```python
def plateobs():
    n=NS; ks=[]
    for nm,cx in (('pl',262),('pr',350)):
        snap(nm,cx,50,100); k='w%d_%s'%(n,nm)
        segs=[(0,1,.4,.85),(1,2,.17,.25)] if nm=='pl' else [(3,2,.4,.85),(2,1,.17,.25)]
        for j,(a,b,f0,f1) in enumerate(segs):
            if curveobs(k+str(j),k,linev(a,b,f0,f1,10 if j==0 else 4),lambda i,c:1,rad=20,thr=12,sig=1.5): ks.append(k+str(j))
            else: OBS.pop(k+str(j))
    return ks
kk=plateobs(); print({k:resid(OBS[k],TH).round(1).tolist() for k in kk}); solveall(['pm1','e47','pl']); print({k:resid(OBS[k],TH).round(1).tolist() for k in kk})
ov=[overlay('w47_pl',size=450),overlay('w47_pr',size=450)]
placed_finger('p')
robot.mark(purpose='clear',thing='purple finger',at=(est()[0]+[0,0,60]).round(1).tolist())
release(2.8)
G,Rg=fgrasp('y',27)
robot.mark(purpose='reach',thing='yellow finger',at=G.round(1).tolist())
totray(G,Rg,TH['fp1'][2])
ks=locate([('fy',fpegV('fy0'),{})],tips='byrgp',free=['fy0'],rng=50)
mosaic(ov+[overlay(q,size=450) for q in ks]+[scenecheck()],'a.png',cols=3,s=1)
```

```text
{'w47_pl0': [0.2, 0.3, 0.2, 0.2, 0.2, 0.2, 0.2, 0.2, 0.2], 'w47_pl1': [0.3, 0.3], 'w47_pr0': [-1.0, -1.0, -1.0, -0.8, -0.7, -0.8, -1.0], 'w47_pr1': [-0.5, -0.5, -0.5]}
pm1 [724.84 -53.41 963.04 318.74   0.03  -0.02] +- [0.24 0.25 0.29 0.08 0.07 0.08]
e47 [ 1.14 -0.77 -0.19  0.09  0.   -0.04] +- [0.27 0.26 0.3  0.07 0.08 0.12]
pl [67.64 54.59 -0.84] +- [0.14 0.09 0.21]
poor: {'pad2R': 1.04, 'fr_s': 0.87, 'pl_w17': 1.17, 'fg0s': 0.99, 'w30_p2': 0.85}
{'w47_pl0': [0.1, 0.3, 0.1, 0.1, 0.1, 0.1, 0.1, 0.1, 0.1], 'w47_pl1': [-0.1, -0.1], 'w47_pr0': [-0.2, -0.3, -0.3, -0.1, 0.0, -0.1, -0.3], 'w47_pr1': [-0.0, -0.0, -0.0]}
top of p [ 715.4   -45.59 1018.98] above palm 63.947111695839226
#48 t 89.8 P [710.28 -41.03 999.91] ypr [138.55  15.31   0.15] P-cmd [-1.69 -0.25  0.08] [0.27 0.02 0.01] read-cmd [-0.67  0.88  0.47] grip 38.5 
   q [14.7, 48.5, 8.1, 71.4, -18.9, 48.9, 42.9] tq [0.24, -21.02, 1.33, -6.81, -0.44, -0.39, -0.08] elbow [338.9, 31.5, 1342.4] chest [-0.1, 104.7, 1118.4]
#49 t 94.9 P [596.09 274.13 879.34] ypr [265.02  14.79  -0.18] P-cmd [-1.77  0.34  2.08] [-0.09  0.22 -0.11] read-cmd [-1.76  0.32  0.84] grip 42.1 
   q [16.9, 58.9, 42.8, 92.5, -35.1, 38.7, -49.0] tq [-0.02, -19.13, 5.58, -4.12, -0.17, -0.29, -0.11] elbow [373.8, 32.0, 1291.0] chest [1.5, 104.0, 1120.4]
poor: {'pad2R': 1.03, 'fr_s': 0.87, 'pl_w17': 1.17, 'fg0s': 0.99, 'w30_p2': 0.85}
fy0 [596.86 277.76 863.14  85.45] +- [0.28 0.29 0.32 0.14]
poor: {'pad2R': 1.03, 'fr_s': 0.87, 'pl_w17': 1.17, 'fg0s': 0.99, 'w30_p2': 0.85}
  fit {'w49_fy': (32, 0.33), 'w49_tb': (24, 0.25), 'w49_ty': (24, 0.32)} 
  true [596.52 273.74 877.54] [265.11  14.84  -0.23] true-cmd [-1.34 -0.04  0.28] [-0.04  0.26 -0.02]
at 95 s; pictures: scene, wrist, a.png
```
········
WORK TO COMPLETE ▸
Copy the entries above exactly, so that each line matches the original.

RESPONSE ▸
```python
def plateobs():
    n=NS; ks=[]
    for nm,cx in (('pl',262),('pr',350)):
        snap(nm,cx,50,100); k='w%d_%s'%(n,nm)
        segs=[(0,1,.4,.85),(1,2,.17,.25)] if nm=='pl' else [(3,2,.4,.85),(2,1,.17,.25)]
        for j,(a,b,f0,f1) in enumerate(segs):
            if curveobs(k+str(j),k,linev(a,b,f0,f1,10 if j==0 else 4),lambda i,c:1,rad=20,thr=12,sig=1.5): ks.append(k+str(j))
            else: OBS.pop(k+str(j))
    return ks
kk=plateobs(); print({k:resid(OBS[k],TH).round(1).tolist() for k in kk}); solveall(['pm1','e47','pl']); print({k:resid(OBS[k],TH).round(1).tolist() for k in kk})
ov=[overlay('w47_pl',size=450),overlay('w47_pr',size=450)]
placed_finger('p')
robot.mark(purpose='clear',thing='purple finger',at=(est()[0]+[0,0,60]).round(1).tolist())
release(2.8)
G,Rg=fgrasp('y',27)
robot.mark(purpose='reach',thing='yellow finger',at=G.round(1).tolist())
totray(G,Rg,TH['fp1'][2])
ks=locate([('fy',fpegV('fy0'),{})],tips='byrgp',free=['fy0'],rng=50)
mosaic(ov+[overlay(q,size=450) for q in ks]+[scenecheck()],'a.png',cols=3,s=1)
```

```text
{'w47_pl0': [0.2, 0.3, 0.2, 0.2, 0.2, 0.2, 0.2, 0.2, 0.2], 'w47_pl1': [0.3, 0.3], 'w47_pr0': [-1.0, -1.0, -1.0, -0.8, -0.7, -0.8, -1.0], 'w47_pr1': [-0.5, -0.5, -0.5]}
pm1 [724.84 -53.41 963.04 318.74   0.03  -0.02] +- [0.24 0.25 0.29 0.08 0.07 0.08]
e47 [ 1.14 -0.77 -0.19  0.09  0.   -0.04] +- [0.27 0.26 0.3  0.07 0.08 0.12]
pl [67.64 54.59 -0.84] +- [0.14 0.09 0.21]
poor: {'pad2R': 1.04, 'fr_s': 0.87, 'pl_w17': 1.17, 'fg0s': 0.99, 'w30_p2': 0.85}
{'w47_pl0': [0.1, 0.3, 0.1, 0.1, 0.1, 0.1, 0.1, 0.1, 0.1], 'w47_pl1': [-0.1, -0.1], 'w47_pr0': [-0.2, -0.3, -0.3, -0.1, 0.0, -0.1, -0.3], 'w47_pr1': [-0.0, -0.0, -0.0]}
top of p [ 715.4   -45.59 1018.98] above palm 63.947111695839226
#48 t 89.8 P [710.28 -41.03 999.91] ypr [138.55  15.31   0.15] P-cmd [-1.69 -0.25  0.08] [0.27 0.02 0.01] read-cmd [-0.67  0.88  0.47] grip 38.5 
   q [14.7, 48.5, 8.1, 71.4, -18.9, 48.9, 42.9] tq [0.24, -21.02, 1.33, -6.81, -0.44, -0.39, -0.08] elbow [338.9, 31.5, 1342.4] chest [-0.1, 104.7, 1118.4]
#49 t 94.9 P [596.09 274.13 879.34] ypr [265.02  14.79  -0.18] P-cmd [-1.77  0.34  2.08] [-0.09  0.22 -0.11] read-cmd [-1.76  0.32  0.84] grip 42.1 
   q [16.9, 58.9, 42.8, 92.5, -35.1, 38.7, -49.0] tq [-0.02, -19.13, 5.58, -4.12, -0.17, -0.29, -0.11] elbow [373.8, 32.0, 1291.0] chest [1.5, 104.0, 1120.4]
poor: {'pad2R': 1.03, 'fr_s': 0.87, 'pl_w17': 1.17, 'fg0s': 0.99, 'w30_p2': 0.85}
fy0 [596.86 277.76 863.14  85.45] +- [0.28 0.29 0.32 0.14]
poor: {'pad2R': 1.03, 'fr_s': 0.87, 'pl_w17': 1.17, 'fg0s': 0.99, 'w30_p2': 0.85}
  fit {'w49_fy': (32, 0.33), 'w49_tb': (24, 0.25), 'w49_ty': (24, 0.32)} 
  true [596.52 273.74 877.54] [265.11  14.84  -0.23] true-cmd [-1.34 -0.04  0.28] [-0.04  0.26 -0.02]
at 95 s; pictures: scene, wrist, a.png
```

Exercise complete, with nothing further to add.